New Danaher, representing the large majority of post-split value, will have 60% consumables sales mix, 4% organic growth, 100bps of annual margin expansion, and >100% FCF conversion, an algorithm that will continue the Danaher tradition of compounded earnings growth. The attractive end-market mix, earnings growth, and deep bench of DBS operators will make New Danaher a premium life sciences company that should trade at the high end of its peer group.
Fortive, akin to what Danaher originally looked like two decades ago, will have greatly increased M&A optionality and the ability to deploy free cash flow into assets which have historically received less focus within the Danaher portfolio.

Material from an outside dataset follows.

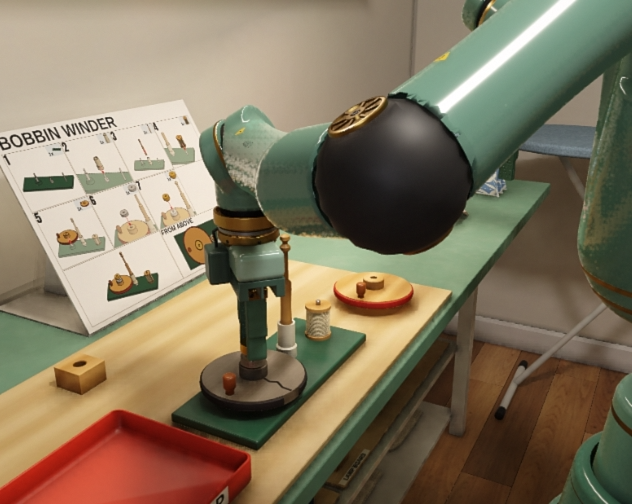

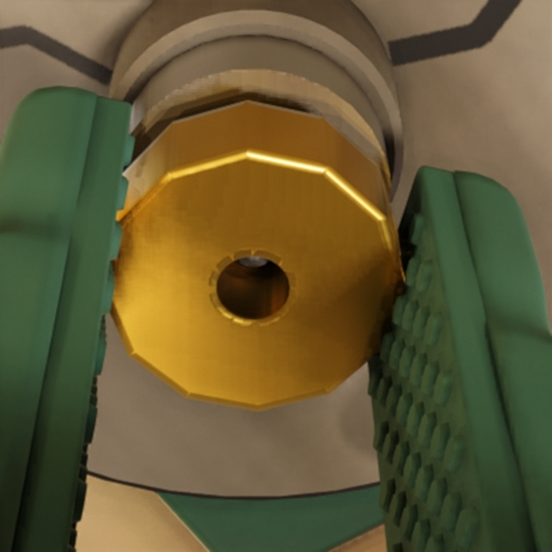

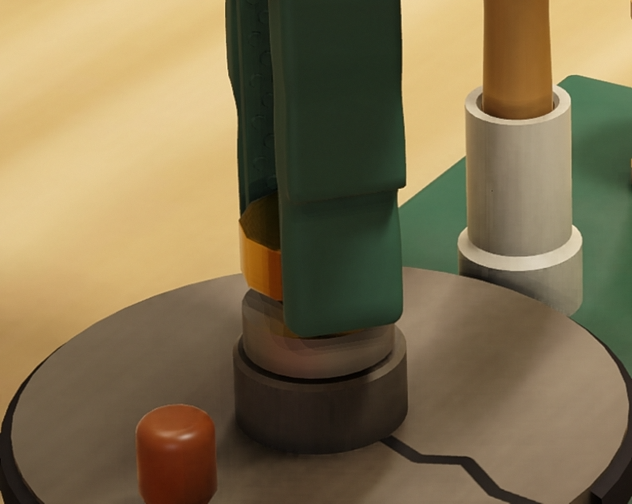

With the same DBS roots and team of disciplined operators, Fortive will also provide a multi-year compounding opportunity.
We initiated a position following the announcements last summer which mark a transformational step in Danaher’s decade-long efforts to continuously improve its portfolio of businesses. Despite Danaher’s portfolio of businesses looking more attractive than ever, its current valuation premium to the S&P 500 is modest and remains well below its ten year historical average premium. Over the last ten years, Danaher has compounded at 2x the rate of the S&P 500. We recently added to the position after a meeting with the company reinforced our confidence not only in their operations but also in the company’s culture and importance of their values and principles in driving future success.